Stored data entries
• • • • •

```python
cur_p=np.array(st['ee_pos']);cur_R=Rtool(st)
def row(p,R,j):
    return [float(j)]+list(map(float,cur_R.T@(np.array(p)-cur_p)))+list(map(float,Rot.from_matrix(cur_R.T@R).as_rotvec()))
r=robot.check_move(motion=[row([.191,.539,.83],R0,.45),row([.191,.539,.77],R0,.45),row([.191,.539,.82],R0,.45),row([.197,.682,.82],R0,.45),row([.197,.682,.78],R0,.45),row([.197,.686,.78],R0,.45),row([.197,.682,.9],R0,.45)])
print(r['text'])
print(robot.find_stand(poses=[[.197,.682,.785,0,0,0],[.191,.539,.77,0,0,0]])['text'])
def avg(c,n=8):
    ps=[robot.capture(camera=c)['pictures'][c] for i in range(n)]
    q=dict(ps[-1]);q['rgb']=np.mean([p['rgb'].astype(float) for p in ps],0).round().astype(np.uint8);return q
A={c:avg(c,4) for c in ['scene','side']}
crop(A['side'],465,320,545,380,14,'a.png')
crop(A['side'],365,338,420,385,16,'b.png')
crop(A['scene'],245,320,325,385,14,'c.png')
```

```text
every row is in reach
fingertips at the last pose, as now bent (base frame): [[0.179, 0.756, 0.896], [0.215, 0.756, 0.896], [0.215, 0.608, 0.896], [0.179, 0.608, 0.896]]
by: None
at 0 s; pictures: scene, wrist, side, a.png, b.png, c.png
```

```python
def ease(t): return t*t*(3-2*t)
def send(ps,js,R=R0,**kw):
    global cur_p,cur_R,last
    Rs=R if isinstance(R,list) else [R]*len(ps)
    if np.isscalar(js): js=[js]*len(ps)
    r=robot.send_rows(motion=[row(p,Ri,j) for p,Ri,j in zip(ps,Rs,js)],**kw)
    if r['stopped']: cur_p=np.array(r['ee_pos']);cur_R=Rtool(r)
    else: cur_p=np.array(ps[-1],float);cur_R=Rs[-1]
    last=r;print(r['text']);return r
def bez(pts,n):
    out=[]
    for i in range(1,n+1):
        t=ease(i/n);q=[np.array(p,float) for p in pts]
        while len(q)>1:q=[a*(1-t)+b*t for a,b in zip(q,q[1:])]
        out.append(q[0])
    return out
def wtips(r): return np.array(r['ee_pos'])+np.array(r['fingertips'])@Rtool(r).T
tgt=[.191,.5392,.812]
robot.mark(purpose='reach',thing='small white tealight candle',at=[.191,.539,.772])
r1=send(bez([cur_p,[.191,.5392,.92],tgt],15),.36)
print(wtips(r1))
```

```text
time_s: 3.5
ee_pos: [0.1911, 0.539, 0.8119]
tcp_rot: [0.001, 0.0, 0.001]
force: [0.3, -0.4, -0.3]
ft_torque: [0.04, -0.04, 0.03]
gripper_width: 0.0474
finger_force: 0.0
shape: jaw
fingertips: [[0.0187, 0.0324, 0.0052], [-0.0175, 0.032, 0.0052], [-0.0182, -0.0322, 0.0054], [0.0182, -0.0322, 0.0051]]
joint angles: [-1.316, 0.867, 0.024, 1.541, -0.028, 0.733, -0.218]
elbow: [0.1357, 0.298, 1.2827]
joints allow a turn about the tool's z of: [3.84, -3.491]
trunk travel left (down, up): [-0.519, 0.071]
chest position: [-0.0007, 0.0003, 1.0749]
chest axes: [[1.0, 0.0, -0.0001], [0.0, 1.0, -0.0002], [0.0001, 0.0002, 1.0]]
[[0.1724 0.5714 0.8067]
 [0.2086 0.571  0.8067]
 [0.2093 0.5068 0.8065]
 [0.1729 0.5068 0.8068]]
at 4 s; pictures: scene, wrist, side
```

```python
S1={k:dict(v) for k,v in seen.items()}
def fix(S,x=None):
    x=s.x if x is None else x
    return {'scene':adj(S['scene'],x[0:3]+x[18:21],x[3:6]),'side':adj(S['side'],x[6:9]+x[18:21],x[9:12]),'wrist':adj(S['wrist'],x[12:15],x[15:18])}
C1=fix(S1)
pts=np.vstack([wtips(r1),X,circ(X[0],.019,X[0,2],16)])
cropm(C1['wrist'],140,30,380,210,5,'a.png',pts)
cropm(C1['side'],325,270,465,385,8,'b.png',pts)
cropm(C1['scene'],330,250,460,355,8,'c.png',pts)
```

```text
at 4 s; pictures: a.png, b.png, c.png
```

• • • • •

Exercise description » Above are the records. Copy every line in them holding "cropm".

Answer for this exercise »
cropm(C1['wrist'],140,30,380,210,5,'a.png',pts)
cropm(C1['side'],325,270,465,385,8,'b.png',pts)
cropm(C1['scene'],330,250,460,355,8,'c.png',pts)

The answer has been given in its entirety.